The news report of this incident notes that 43 percent of the school district is comprised of minorities. I suppose that means that the 57 percent that isn’t minority either does not deserve to have their opinions known, or is presumed not to have wanted to see the ceremony. Either way, we have what shapes up to be a school board member throwing the race card at what she is trying to paint as racist teachers.
It was later discovered that many teachers wanted to show the ceremony on their class computers, but the Internet of the District was overloaded and many couldn’t get a connection. No word if Sheila Patterson will apologize for her racist outburst and her assumptions that whites hate Barack Obama and didn’t want to celebrate his big day.
I recount the incident above to warm up to the topic of a student academic bill of rights. Granted the incident above occurred in a local institute of elementary education and the argument over instituting such a document to protect student’s freedom from political harassment is centered on colleges and universities, but the principle of educators forcing their political agendas on students unawares is the same.
As this academic year has progressed a fight has developed between the board of trustees of a DuPage County, Illinois community college, the College of DuPage, and its faculty association. DuPage County is the county just to the west of Chicago’s Cook County.
At issue is the board’s decision to include in new rules for the college language reminiscent of education firebrand David Horowitz’s Academic Bill of Rights (ABOR). Sara Dogan of FrontPageMagazine.com has the story.

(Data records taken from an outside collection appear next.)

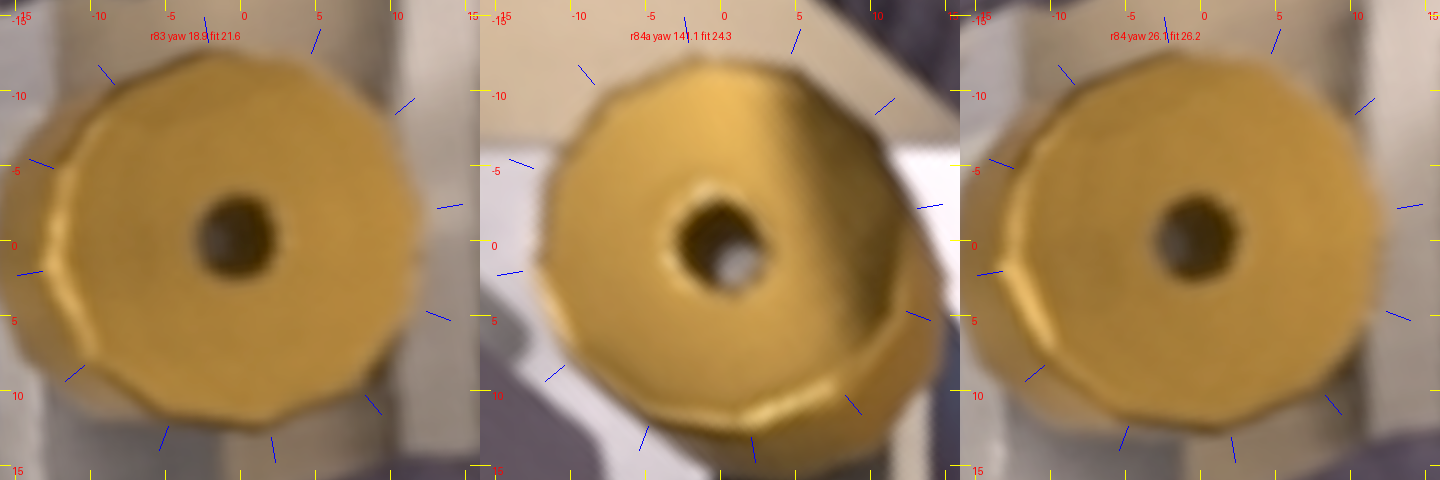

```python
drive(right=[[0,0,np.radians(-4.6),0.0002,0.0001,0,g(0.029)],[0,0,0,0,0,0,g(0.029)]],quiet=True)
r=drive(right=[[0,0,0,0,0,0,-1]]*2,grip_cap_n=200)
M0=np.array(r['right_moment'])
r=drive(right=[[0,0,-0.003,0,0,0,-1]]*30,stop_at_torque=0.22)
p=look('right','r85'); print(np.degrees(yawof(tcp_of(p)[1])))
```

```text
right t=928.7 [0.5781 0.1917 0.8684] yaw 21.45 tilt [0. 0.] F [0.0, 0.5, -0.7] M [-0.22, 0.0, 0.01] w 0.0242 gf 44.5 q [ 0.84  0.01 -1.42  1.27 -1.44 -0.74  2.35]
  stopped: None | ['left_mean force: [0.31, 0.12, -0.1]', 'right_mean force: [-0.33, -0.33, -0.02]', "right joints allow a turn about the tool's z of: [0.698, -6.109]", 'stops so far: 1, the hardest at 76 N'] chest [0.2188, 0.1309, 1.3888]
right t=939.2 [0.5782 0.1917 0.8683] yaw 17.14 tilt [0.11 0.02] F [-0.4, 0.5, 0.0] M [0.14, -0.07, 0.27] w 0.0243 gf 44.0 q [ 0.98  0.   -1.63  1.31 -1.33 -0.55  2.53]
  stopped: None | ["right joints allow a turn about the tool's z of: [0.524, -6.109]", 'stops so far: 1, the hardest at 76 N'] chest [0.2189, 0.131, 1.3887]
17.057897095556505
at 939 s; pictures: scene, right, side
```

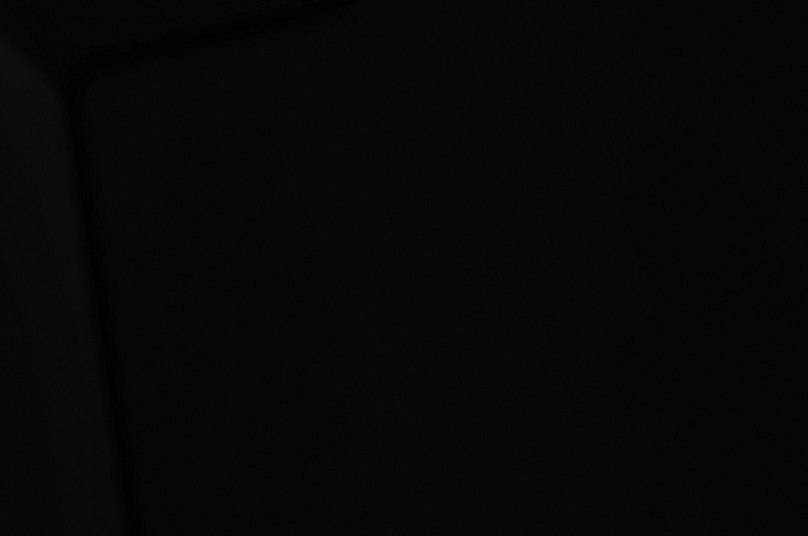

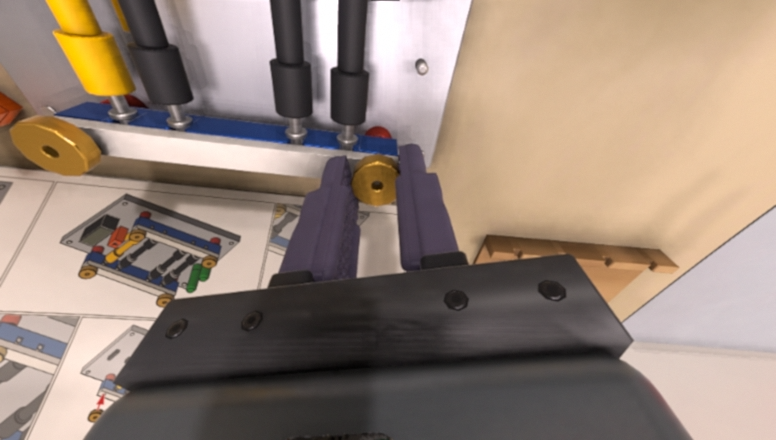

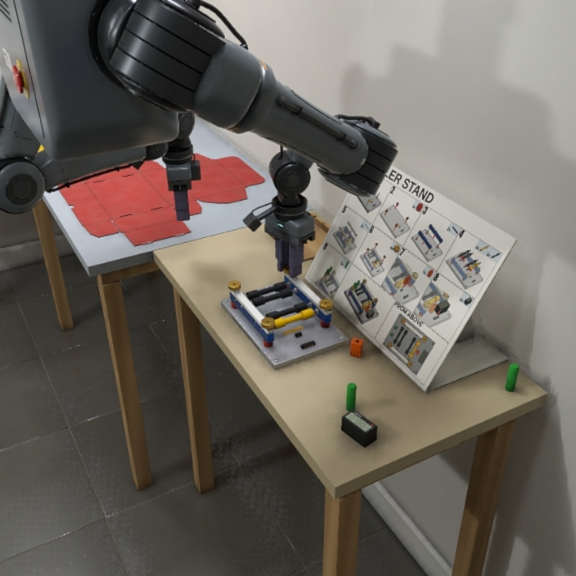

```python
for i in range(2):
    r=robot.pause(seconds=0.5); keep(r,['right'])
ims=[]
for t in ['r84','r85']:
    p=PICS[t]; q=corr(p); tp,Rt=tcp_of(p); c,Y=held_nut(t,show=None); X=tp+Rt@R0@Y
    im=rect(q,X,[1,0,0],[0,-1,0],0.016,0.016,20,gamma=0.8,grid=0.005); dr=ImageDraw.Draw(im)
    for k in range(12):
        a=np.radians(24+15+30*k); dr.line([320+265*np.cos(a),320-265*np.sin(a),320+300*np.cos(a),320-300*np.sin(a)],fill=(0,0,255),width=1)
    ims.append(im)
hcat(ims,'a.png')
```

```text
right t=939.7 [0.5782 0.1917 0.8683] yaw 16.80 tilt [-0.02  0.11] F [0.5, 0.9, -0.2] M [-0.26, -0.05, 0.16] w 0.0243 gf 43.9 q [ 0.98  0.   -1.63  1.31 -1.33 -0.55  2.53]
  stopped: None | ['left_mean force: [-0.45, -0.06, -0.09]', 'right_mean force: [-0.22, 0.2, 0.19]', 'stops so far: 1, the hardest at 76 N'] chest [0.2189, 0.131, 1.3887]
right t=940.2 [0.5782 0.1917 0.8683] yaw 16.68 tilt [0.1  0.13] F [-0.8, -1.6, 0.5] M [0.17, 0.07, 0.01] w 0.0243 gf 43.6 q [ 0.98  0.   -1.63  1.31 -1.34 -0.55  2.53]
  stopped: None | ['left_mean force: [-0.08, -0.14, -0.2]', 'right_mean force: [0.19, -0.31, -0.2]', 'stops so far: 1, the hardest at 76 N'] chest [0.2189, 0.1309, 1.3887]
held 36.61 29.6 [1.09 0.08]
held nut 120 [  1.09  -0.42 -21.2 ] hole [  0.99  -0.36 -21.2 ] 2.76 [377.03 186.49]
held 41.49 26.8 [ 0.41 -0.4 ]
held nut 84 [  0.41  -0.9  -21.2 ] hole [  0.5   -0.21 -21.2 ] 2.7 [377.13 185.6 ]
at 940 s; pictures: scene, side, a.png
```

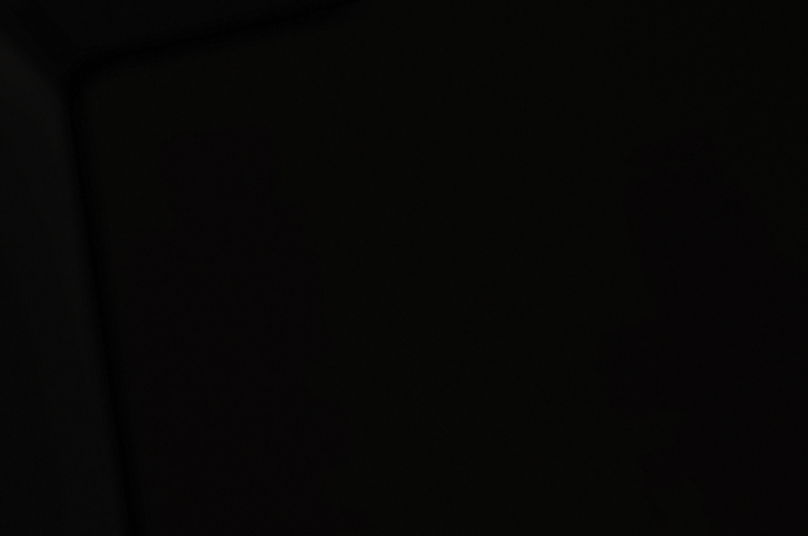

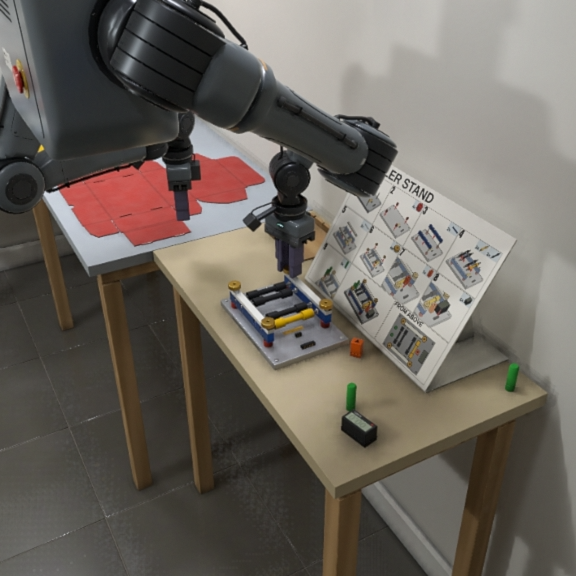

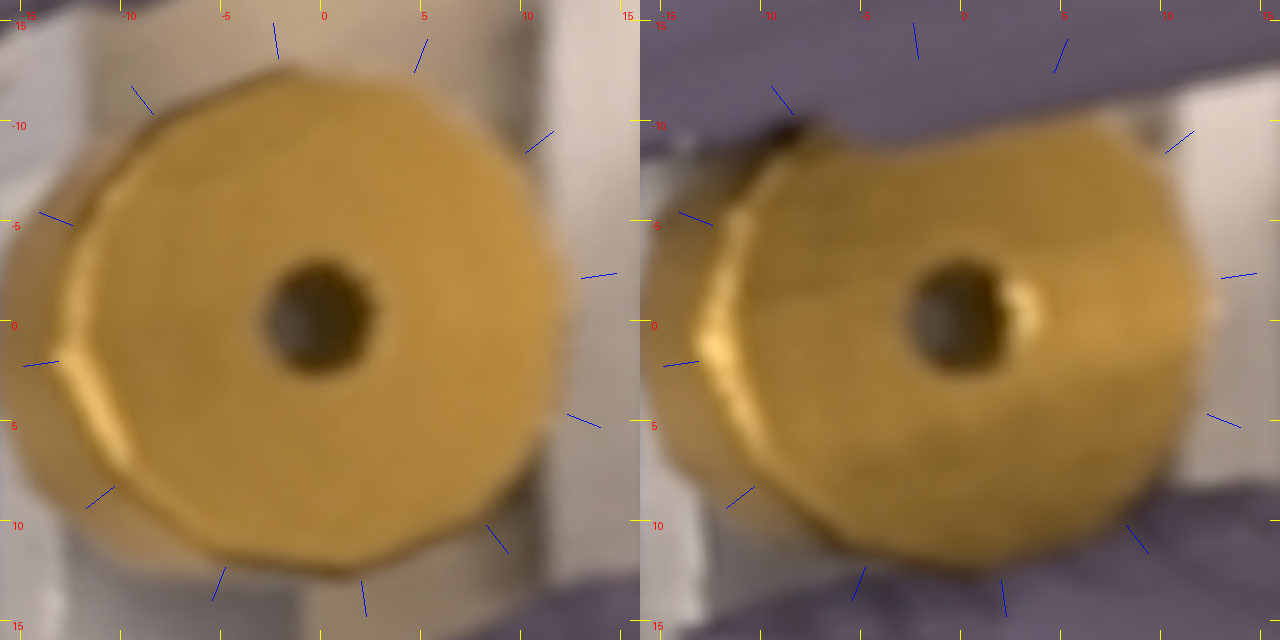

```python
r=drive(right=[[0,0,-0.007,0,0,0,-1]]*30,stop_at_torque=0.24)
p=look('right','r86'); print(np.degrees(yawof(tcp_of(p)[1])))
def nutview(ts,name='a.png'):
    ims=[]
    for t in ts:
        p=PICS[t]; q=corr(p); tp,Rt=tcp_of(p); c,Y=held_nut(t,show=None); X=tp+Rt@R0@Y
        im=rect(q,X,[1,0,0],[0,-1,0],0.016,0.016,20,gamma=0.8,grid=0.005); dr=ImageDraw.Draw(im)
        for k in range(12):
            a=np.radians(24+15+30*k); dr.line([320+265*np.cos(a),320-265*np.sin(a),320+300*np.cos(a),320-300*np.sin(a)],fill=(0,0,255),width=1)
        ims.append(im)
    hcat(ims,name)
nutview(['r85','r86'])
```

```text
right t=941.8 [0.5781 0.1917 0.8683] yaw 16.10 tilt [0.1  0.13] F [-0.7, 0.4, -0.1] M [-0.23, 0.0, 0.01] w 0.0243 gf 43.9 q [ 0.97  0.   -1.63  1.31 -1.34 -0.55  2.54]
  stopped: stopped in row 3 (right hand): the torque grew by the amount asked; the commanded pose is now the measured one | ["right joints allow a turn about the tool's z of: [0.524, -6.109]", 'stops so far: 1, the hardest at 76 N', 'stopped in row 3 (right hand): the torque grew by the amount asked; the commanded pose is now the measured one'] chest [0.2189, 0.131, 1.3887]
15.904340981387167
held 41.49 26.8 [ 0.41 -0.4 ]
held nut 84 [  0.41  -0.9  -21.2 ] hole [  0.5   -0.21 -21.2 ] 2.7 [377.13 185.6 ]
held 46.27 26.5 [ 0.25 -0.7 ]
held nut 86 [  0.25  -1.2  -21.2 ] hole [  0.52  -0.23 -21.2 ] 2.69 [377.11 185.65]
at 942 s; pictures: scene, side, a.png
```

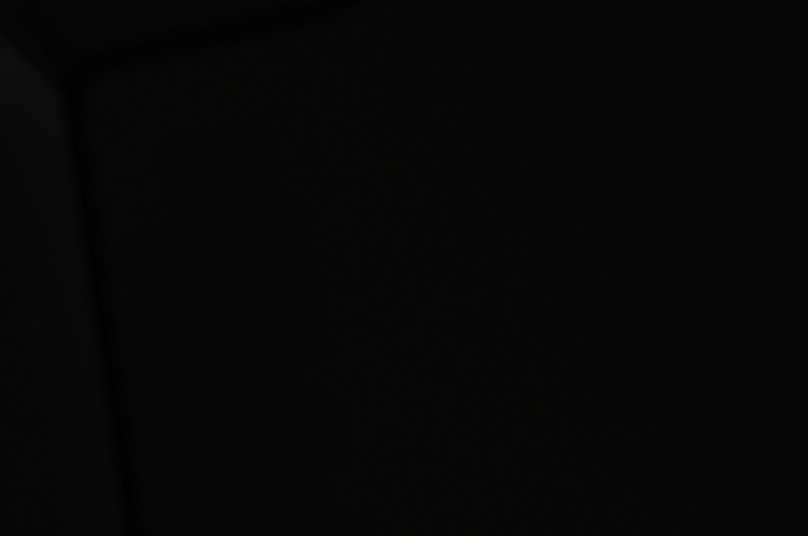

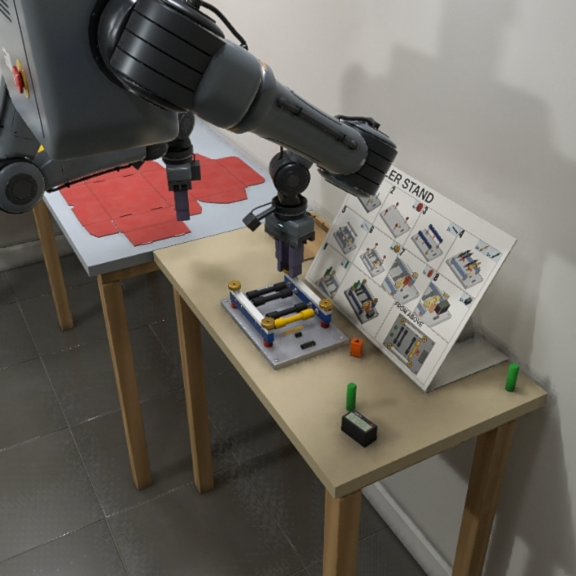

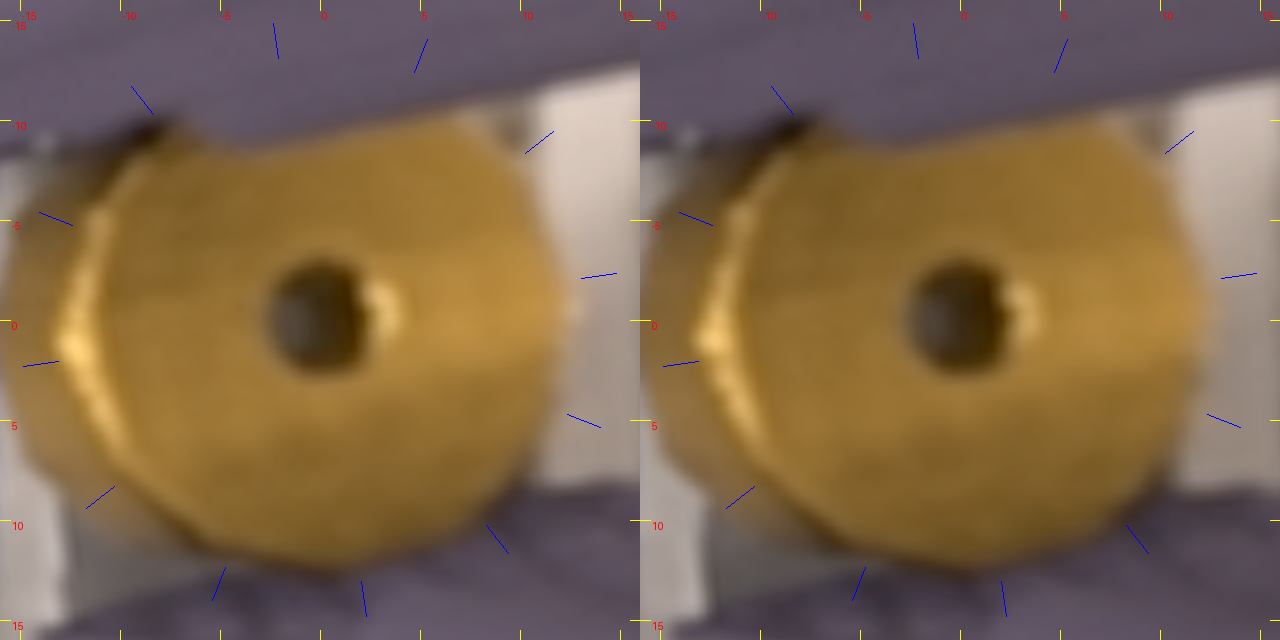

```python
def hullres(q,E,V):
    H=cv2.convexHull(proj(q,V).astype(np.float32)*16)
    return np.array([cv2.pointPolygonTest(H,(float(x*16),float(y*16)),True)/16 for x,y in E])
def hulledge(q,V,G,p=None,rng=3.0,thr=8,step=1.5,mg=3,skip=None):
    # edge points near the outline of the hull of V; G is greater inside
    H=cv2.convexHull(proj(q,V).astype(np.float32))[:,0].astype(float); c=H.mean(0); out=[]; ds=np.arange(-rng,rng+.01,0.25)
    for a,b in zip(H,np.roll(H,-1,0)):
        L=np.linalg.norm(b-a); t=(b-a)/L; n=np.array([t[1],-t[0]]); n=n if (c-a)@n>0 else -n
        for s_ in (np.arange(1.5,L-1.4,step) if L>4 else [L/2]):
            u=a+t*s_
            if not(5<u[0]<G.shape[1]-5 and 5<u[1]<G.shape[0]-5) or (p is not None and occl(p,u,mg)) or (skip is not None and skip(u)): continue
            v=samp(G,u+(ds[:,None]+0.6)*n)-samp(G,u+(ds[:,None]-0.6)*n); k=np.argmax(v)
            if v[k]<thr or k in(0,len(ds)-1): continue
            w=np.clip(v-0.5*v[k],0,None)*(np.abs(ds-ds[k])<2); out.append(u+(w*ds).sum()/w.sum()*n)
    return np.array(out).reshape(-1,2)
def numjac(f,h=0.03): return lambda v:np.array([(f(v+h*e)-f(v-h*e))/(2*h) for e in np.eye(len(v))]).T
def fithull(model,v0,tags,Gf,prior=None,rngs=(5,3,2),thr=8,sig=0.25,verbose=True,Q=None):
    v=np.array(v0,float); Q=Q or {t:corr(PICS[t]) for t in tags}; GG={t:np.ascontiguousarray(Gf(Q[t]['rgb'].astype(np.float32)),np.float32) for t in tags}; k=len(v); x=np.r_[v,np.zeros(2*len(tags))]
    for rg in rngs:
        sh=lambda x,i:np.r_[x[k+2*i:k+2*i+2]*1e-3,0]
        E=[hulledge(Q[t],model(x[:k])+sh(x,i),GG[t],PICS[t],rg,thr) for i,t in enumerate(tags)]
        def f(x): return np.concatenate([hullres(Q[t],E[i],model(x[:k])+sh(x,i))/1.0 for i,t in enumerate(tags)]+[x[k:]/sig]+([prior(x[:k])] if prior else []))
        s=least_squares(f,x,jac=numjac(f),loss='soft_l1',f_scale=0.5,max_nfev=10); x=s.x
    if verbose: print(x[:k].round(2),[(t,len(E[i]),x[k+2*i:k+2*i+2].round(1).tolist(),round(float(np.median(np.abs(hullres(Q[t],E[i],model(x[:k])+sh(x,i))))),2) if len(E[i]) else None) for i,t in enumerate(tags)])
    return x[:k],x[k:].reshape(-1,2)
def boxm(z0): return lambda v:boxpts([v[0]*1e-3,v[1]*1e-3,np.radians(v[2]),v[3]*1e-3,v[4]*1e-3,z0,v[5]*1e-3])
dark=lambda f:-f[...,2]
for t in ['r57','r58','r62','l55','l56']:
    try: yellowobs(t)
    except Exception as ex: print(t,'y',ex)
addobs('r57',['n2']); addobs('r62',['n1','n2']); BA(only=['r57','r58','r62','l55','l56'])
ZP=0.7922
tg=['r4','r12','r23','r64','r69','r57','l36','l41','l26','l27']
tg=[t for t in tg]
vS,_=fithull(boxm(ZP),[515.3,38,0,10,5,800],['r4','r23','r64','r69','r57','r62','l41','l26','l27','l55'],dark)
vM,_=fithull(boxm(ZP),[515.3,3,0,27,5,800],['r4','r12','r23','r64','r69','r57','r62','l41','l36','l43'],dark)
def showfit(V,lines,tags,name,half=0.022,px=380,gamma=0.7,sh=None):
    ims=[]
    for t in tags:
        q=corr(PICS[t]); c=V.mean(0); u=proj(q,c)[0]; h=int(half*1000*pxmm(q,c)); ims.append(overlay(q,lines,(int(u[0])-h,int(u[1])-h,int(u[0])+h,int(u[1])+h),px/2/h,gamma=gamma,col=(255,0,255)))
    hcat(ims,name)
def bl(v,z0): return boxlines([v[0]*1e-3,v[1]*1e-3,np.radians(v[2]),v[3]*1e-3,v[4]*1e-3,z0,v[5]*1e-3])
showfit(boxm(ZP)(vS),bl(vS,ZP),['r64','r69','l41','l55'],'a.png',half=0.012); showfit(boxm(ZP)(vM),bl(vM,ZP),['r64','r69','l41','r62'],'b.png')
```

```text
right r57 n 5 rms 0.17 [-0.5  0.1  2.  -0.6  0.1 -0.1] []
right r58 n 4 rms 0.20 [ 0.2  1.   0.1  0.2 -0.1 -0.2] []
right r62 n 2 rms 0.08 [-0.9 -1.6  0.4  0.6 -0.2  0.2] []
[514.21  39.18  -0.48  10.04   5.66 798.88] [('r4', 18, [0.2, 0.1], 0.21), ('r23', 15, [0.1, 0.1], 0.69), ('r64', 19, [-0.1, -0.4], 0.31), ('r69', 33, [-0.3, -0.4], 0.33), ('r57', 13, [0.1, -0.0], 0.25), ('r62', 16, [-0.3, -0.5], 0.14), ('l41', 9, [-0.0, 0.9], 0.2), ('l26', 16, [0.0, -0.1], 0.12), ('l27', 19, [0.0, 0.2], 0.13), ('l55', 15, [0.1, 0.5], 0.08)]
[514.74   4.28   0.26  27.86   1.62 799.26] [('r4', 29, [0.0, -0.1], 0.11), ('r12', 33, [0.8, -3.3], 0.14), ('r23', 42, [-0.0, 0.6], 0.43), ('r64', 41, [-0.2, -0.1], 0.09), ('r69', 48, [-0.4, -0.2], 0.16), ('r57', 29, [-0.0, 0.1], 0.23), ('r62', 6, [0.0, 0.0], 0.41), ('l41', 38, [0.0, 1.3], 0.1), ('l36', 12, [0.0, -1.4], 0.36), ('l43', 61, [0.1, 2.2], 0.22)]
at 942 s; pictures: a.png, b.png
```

In what may be a landmark battle currently playing out at a large Midwestern community college, the College of DuPage’s faculty association has pitted itself against the board of trustees over whether to protect the academic freedom of its students. This latest skirmish in the five-year war over David Horowitz’s Academic Bill of Rights (ABOR) reveals the lengths to which faculty unions are prepared to go to deny college students the right to an education free from indoctrination.
It should be noted that DuPage County is a bastion of conservatism in the blue, blue state of Illinois. So it is no surprise that the board members there might be the ones to push such an idea. Especially since these same board members have found anecdotal evidence that some students have had grades slashed or been ridiculed by professors and teachers over student’s displays of conservative ideals in papers and class rooms.
Naturally, the National Education Association (NEA) is one of the chief detractors of this protection of student’s rights.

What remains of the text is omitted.